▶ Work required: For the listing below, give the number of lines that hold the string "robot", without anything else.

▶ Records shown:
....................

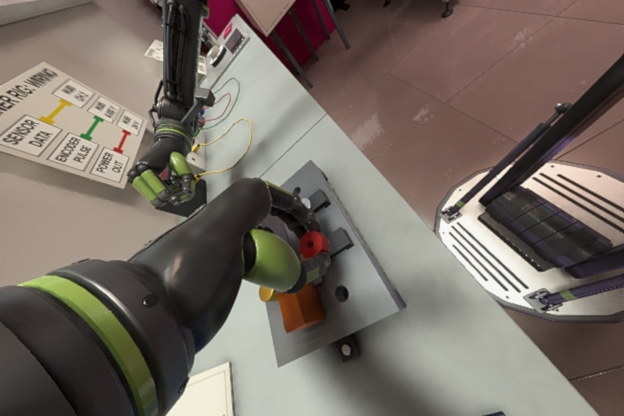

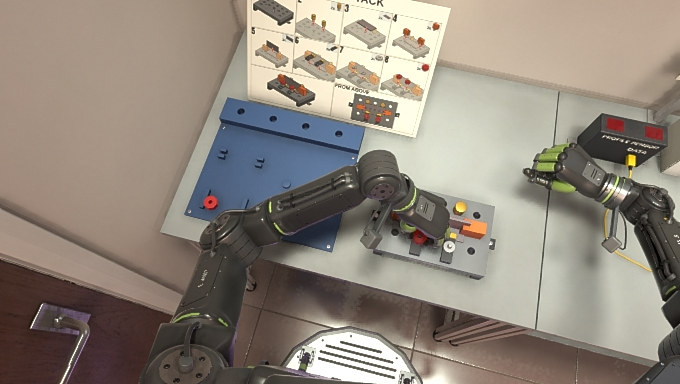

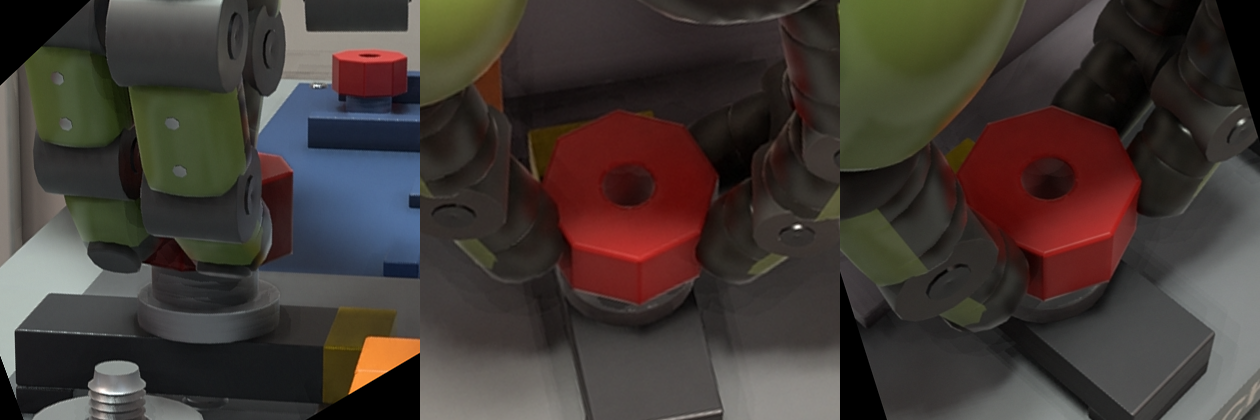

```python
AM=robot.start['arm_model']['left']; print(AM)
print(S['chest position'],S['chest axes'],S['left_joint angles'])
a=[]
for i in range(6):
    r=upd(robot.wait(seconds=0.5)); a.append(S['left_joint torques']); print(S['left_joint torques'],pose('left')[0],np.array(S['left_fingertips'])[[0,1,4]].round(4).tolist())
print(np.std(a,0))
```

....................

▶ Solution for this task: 2